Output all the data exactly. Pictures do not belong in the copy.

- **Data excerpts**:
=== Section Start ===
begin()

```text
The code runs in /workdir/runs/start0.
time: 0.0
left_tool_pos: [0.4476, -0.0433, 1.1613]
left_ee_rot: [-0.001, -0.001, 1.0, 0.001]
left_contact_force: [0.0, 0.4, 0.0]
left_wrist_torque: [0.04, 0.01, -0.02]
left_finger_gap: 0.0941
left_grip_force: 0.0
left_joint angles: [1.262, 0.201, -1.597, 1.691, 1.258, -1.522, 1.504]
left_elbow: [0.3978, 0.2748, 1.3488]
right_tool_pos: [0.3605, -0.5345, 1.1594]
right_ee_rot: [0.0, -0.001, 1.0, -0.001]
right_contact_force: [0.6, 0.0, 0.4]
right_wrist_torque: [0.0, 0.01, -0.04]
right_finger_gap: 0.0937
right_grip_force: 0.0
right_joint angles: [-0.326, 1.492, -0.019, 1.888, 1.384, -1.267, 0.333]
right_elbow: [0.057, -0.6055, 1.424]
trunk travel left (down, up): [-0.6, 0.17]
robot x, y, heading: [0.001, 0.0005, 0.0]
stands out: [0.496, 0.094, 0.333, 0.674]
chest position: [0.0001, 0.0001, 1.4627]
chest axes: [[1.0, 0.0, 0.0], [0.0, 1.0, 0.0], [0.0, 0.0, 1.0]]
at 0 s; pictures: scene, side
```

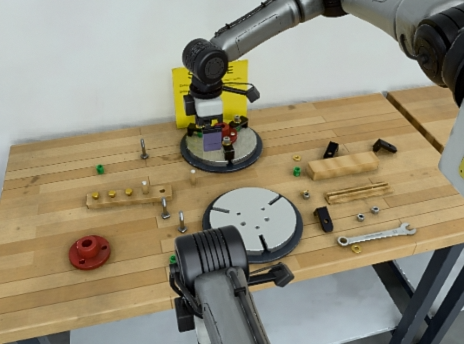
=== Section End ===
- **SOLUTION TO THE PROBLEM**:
begin()

```text
The code runs in /workdir/runs/start0.
time: 0.0
left_tool_pos: [0.4476, -0.0433, 1.1613]
left_ee_rot: [-0.001, -0.001, 1.0, 0.001]
left_contact_force: [0.0, 0.4, 0.0]
left_wrist_torque: [0.04, 0.01, -0.02]
left_finger_gap: 0.0941
left_grip_force: 0.0
left_joint angles: [1.262, 0.201, -1.597, 1.691, 1.258, -1.522, 1.504]
left_elbow: [0.3978, 0.2748, 1.3488]
right_tool_pos: [0.3605, -0.5345, 1.1594]
right_ee_rot: [0.0, -0.001, 1.0, -0.001]
right_contact_force: [0.6, 0.0, 0.4]
right_wrist_torque: [0.0, 0.01, -0.04]
right_finger_gap: 0.0937
right_grip_force: 0.0
right_joint angles: [-0.326, 1.492, -0.019, 1.888, 1.384, -1.267, 0.333]
right_elbow: [0.057, -0.6055, 1.424]
trunk travel left (down, up): [-0.6, 0.17]
robot x, y, heading: [0.001, 0.0005, 0.0]
stands out: [0.496, 0.094, 0.333, 0.674]
chest position: [0.0001, 0.0001, 1.4627]
chest axes: [[1.0, 0.0, 0.0], [0.0, 1.0, 0.0], [0.0, 0.0, 1.0]]
at 0 s; pictures: scene, side
```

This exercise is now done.